De acordo com a procuradora da Fazenda Nacional, Anelize Lenzi Ruas de Almeida, há expectativa de que o Desenrola MEI gere um impacto fiscal positivo para as contas públicas. Como os débitos negociados já passaram por tentativas de cobrança e são considerados “estressados” e de baixíssima recuperabilidade, qualquer adesão resulta em novos ingressos para o Tesouro Nacional.
“Isso não é um Refis. O Refis não olhava a situação de todo mundo. Aqui a gente olha situação por situação. Se tem fluxo financeiro, ou não tem fluxo financeiro, se a dívida é mais antiga, ou se a dívida é mais nova. Isso tem a capacidade de transformar esse pagamento num pagamento que é sustentável, que é factível para aquele meio”, explicou.

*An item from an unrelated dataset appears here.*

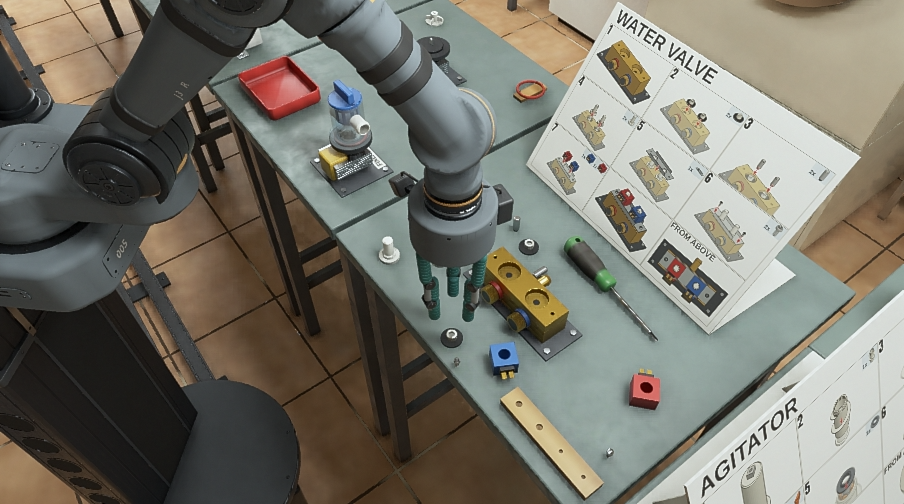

Expansão do Contrata+Brasil
O governo também anunciou uma ampliação do Contrata+Brasil, programa que permite a contratação de MEIs para fornecer bens e serviços para órgãos públicos. Segundo o secretário de Serviços Compartilhados do MGI, Cilair Rodrigues De Abreu, serão incorporadas nas próximas semanas 34 novos CNAEs no programa, na 3ª Onda Contrata+Mulheres, com serviços disponíveis em profissões com presença majoritariamente feminina.
Ele também anunciou a inclusão da rede de ensino no Contrata+Brasil, com 160 mil escolas que poderão contratar os serviços diretamente dos MEIs. Também serão incluídos os bancos públicos, empresas estatais e entidades vinculadas ao Sistema Único de Saúde (SUS) e ao Ministério da Saúde.
A plataforma, hospedada no Gov.br, também pode ser usada por Estados e Municípios sem custos para as gestões locais. Em caso de trabalho disponível, os MEIS vão receber notificação por WhatsApp sobre a possibilidade de participar da contratação.
“Em média, a contratação leva 10 dias. E o pagamento também é feito no máximo em 10 dias. Então é um processo muito célere de você ser contratado, prestar o serviço, mas também você receber por aquele serviço diretamente na sua conta”, detalhou Cilair.
Atualização do teto do MEI
O ministro do empreendorismo, Paulo Henrique Pereira, também aproveitou a coletiva para fazer um resumo das ações tomadas nos últimos meses. Ele detalhou o projeto do governo para reajustar o teto do MEI.
Apesar de argumentar que não há espaço fiscal atualmente para uma atualização ampla do Simples Nacional, ele defendeu que o tema precisará ser discutido “em algum modelo nos próximos anos”.
“O debate do Simples é mais complexo do que o debate do MEI. Vamos ter que discutir nos próximos anos a adaptação do Simples à reforma tributária. O debate do Simples demanda uma disposição orçamentária muito superior. […] Não existem condições fiscais para avançar esse debate. Mas eu não tenho dúvida que isso será discutido”, disse.